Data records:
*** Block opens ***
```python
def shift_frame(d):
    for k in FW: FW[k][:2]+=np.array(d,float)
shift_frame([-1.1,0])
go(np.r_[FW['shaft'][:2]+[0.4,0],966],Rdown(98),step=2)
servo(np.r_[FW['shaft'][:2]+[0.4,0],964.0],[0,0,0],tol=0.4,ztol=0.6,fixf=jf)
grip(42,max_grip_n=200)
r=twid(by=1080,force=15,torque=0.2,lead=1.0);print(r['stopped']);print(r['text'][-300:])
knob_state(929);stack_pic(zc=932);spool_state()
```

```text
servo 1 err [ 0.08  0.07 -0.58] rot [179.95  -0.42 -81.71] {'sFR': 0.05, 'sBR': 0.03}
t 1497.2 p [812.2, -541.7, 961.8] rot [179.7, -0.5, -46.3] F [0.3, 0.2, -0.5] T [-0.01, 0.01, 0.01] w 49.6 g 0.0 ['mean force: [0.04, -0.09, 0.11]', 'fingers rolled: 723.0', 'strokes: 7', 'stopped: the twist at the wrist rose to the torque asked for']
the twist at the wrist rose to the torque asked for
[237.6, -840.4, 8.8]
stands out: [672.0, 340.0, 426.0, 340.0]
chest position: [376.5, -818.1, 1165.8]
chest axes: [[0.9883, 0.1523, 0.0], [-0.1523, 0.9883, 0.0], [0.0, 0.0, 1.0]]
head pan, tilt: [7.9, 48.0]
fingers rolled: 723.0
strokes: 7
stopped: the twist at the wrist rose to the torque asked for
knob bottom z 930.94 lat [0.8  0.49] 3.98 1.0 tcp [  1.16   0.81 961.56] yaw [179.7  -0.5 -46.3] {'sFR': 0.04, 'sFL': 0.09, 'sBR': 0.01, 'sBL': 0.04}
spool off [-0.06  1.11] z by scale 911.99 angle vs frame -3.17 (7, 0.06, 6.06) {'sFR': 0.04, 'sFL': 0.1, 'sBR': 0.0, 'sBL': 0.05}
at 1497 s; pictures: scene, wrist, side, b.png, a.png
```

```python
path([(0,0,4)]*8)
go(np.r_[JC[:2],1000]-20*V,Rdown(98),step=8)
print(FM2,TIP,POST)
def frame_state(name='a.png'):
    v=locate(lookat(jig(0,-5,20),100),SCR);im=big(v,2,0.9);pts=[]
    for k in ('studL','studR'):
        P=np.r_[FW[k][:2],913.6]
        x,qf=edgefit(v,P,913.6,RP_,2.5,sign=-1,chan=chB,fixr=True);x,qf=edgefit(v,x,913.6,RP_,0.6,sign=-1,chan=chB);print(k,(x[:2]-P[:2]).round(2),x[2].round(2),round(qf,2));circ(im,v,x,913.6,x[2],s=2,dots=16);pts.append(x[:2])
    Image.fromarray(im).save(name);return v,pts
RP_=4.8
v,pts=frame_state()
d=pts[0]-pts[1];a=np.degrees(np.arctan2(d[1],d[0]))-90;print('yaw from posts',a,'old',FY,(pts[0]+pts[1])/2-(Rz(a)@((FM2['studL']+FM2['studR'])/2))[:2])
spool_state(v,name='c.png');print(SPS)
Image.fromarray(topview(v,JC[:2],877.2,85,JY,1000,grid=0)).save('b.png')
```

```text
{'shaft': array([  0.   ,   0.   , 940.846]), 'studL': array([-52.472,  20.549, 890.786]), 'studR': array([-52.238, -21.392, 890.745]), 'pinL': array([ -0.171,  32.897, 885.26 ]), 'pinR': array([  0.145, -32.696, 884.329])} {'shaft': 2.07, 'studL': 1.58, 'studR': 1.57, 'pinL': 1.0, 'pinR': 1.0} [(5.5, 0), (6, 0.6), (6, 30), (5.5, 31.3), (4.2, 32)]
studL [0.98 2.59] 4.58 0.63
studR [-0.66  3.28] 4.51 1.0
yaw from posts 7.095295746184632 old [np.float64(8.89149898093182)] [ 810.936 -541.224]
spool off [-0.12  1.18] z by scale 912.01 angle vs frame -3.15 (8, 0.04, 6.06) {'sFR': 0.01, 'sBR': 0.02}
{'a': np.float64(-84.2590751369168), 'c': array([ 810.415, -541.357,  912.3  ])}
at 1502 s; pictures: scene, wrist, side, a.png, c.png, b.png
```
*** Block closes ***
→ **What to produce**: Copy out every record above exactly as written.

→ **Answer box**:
```python
def shift_frame(d):
    for k in FW: FW[k][:2]+=np.array(d,float)
shift_frame([-1.1,0])
go(np.r_[FW['shaft'][:2]+[0.4,0],966],Rdown(98),step=2)
servo(np.r_[FW['shaft'][:2]+[0.4,0],964.0],[0,0,0],tol=0.4,ztol=0.6,fixf=jf)
grip(42,max_grip_n=200)
r=twid(by=1080,force=15,torque=0.2,lead=1.0);print(r['stopped']);print(r['text'][-300:])
knob_state(929);stack_pic(zc=932);spool_state()
```

```text
servo 1 err [ 0.08  0.07 -0.58] rot [179.95  -0.42 -81.71] {'sFR': 0.05, 'sBR': 0.03}
t 1497.2 p [812.2, -541.7, 961.8] rot [179.7, -0.5, -46.3] F [0.3, 0.2, -0.5] T [-0.01, 0.01, 0.01] w 49.6 g 0.0 ['mean force: [0.04, -0.09, 0.11]', 'fingers rolled: 723.0', 'strokes: 7', 'stopped: the twist at the wrist rose to the torque asked for']
the twist at the wrist rose to the torque asked for
[237.6, -840.4, 8.8]
stands out: [672.0, 340.0, 426.0, 340.0]
chest position: [376.5, -818.1, 1165.8]
chest axes: [[0.9883, 0.1523, 0.0], [-0.1523, 0.9883, 0.0], [0.0, 0.0, 1.0]]
head pan, tilt: [7.9, 48.0]
fingers rolled: 723.0
strokes: 7
stopped: the twist at the wrist rose to the torque asked for
knob bottom z 930.94 lat [0.8  0.49] 3.98 1.0 tcp [  1.16   0.81 961.56] yaw [179.7  -0.5 -46.3] {'sFR': 0.04, 'sFL': 0.09, 'sBR': 0.01, 'sBL': 0.04}
spool off [-0.06  1.11] z by scale 911.99 angle vs frame -3.17 (7, 0.06, 6.06) {'sFR': 0.04, 'sFL': 0.1, 'sBR': 0.0, 'sBL': 0.05}
at 1497 s; pictures: scene, wrist, side, b.png, a.png
```

```python
path([(0,0,4)]*8)
go(np.r_[JC[:2],1000]-20*V,Rdown(98),step=8)
print(FM2,TIP,POST)
def frame_state(name='a.png'):
    v=locate(lookat(jig(0,-5,20),100),SCR);im=big(v,2,0.9);pts=[]
    for k in ('studL','studR'):
        P=np.r_[FW[k][:2],913.6]
        x,qf=edgefit(v,P,913.6,RP_,2.5,sign=-1,chan=chB,fixr=True);x,qf=edgefit(v,x,913.6,RP_,0.6,sign=-1,chan=chB);print(k,(x[:2]-P[:2]).round(2),x[2].round(2),round(qf,2));circ(im,v,x,913.6,x[2],s=2,dots=16);pts.append(x[:2])
    Image.fromarray(im).save(name);return v,pts
RP_=4.8
v,pts=frame_state()
d=pts[0]-pts[1];a=np.degrees(np.arctan2(d[1],d[0]))-90;print('yaw from posts',a,'old',FY,(pts[0]+pts[1])/2-(Rz(a)@((FM2['studL']+FM2['studR'])/2))[:2])
spool_state(v,name='c.png');print(SPS)
Image.fromarray(topview(v,JC[:2],877.2,85,JY,1000,grid=0)).save('b.png')
```

```text
{'shaft': array([  0.   ,   0.   , 940.846]), 'studL': array([-52.472,  20.549, 890.786]), 'studR': array([-52.238, -21.392, 890.745]), 'pinL': array([ -0.171,  32.897, 885.26 ]), 'pinR': array([  0.145, -32.696, 884.329])} {'shaft': 2.07, 'studL': 1.58, 'studR': 1.57, 'pinL': 1.0, 'pinR': 1.0} [(5.5, 0), (6, 0.6), (6, 30), (5.5, 31.3), (4.2, 32)]
studL [0.98 2.59] 4.58 0.63
studR [-0.66  3.28] 4.51 1.0
yaw from posts 7.095295746184632 old [np.float64(8.89149898093182)] [ 810.936 -541.224]
spool off [-0.12  1.18] z by scale 912.01 angle vs frame -3.15 (8, 0.04, 6.06) {'sFR': 0.01, 'sBR': 0.02}
{'a': np.float64(-84.2590751369168), 'c': array([ 810.415, -541.357,  912.3  ])}
at 1502 s; pictures: scene, wrist, side, a.png, c.png, b.png
```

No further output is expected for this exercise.